それを呼び止めたのは彼女をここに連れてきた、赤銅色の肌をした割烹着の女性だった。彼女は名をトモエといい、その額には二本の角が屹立している。
「ま、待ってくださいなベルタさん、ここで部屋に戻られても困ります」
「どうして?」
「どうしても何もさっき説明したじゃないですか……ベルタさんに合わせたい人がいると」
「これ?」
「自分の子孫を“これ”呼ばわりしないでください。そうじゃなくて、あちらの——もっと小さい女の子のほうです」
トモエに促され、大ベルタはようやく櫂にその目を——眼鏡越しにぼんやりと光る血紅の瞳を向けた。
「——は、初めまして偉大なる錬金術ベルタさん、私は内匠櫂と言います」
「…………」
櫂の名乗りに対し返答はなかった。しかしその代わりにと大ベルタは櫂を凝視する。全身を嘗め回すかのように執拗に、偏執的に。
美人ではあるが凡そ愛想とは無縁な顔つきに、櫂も視線を向けられるだけで緊張を覚えてしまう。
「…………知らない」
だがそう断ずると、再び背を向けてこの場を後にしようとする。見かねた神竜に名を呼ばれ、もう一度大ベルタは櫂に視線を向けた。

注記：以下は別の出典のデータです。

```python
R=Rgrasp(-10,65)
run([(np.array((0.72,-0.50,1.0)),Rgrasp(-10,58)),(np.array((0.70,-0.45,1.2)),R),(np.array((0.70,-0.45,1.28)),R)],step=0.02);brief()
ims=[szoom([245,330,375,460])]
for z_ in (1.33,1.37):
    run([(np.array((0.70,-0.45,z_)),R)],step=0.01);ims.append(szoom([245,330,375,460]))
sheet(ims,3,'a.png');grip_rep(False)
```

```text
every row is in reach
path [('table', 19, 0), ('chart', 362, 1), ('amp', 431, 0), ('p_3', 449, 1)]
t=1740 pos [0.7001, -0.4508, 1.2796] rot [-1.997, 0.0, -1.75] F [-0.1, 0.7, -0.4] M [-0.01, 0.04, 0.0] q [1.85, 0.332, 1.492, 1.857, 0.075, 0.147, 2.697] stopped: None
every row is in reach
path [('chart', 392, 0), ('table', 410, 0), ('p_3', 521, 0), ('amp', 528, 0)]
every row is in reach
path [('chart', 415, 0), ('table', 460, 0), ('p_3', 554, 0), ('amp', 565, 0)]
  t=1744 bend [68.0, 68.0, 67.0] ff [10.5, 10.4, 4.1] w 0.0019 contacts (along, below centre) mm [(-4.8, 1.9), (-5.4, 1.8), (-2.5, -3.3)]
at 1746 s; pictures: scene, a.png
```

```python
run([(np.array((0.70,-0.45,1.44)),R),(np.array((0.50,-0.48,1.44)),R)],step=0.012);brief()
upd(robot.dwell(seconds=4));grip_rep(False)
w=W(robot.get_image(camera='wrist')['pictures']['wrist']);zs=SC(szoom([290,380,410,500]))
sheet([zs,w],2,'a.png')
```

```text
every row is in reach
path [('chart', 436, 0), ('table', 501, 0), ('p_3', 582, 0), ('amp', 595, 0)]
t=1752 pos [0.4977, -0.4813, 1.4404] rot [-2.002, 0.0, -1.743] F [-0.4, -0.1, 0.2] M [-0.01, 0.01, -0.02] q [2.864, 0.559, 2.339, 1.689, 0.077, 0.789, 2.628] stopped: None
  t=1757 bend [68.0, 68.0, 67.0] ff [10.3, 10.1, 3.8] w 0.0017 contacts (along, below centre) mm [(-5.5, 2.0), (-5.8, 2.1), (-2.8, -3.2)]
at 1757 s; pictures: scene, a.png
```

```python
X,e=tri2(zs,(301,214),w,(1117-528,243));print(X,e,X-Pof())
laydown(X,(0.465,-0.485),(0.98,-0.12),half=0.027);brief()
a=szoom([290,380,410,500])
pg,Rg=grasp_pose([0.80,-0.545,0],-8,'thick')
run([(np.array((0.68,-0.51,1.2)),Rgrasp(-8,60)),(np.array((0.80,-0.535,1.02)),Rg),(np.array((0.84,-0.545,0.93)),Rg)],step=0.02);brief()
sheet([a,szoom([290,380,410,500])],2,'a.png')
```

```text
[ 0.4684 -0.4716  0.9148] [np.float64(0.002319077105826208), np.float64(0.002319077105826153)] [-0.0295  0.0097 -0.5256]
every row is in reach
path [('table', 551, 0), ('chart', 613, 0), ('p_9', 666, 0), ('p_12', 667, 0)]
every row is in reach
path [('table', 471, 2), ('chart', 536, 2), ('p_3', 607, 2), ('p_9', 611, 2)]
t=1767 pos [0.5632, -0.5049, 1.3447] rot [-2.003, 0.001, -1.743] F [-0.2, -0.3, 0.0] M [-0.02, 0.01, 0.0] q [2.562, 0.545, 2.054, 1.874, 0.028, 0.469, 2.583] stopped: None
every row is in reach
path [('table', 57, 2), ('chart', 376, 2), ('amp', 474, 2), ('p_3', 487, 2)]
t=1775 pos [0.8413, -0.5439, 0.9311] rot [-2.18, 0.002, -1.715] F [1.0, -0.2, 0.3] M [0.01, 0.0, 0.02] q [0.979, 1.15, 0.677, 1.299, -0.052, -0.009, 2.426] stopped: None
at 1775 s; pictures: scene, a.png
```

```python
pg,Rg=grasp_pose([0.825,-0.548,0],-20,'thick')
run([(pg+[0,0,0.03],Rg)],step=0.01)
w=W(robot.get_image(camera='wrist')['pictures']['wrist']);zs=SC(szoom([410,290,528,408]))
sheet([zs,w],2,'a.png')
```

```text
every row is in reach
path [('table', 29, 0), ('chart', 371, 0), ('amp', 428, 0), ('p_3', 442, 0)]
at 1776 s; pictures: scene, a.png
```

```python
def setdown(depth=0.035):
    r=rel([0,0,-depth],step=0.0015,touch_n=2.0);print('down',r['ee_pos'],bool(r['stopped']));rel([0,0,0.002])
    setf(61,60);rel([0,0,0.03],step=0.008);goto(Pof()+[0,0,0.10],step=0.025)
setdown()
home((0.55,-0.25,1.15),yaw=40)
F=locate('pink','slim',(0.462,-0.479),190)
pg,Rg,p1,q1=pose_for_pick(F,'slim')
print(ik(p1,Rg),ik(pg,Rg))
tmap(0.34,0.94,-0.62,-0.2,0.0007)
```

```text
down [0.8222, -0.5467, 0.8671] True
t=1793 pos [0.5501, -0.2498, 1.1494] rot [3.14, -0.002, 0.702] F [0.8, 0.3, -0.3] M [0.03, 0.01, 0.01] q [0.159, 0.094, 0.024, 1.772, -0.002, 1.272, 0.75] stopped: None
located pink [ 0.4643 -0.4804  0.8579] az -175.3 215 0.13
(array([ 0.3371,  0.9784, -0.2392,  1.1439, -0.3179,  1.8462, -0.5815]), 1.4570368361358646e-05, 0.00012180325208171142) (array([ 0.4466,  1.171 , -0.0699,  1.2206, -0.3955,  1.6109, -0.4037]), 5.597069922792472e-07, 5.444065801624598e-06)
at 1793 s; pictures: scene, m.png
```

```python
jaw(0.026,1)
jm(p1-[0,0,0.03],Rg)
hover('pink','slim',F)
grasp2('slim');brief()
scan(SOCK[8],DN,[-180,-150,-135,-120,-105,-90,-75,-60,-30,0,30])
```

「知らないはずはないでしょう。この世界で人繰形を製造できる存在が他にいるものですか。この子は稼働して12年は経つと言ってたわ。何か心当たりはない?」
「ある」
即答だった。そして悪びれた様子すらない。
「——ベルタ? 折角こんな僻地まで来てくれたお客様に失礼のないようにしなさいね。分かる範囲でいいからこの子に教えてあげなさい」
「うん」
そう頷くと、大ベルタはペタペタとサンダルを鳴らして櫂に歩み寄り——
「いだだだだだだだだだだッ!?」
唐突にその頬を抓んだ。いや抓んだというよりは抓って引っ張っる。
「——反応良し。神経、霊脈、精神波形《アストラ―ル》、異常なし。器質器官恒常性は基準以内。至って健康」
櫂の頬を抓りながら何かを測定し始めた大ベルタは、「健康である」と結論を下すとようやく指を離すと、真っ赤に染まった頬を庇うように労わる櫂に対し——
「何も異常はない、エルフリン」
「いえ私は櫂です。内匠櫂」
堂々と名前を間違えるのであった。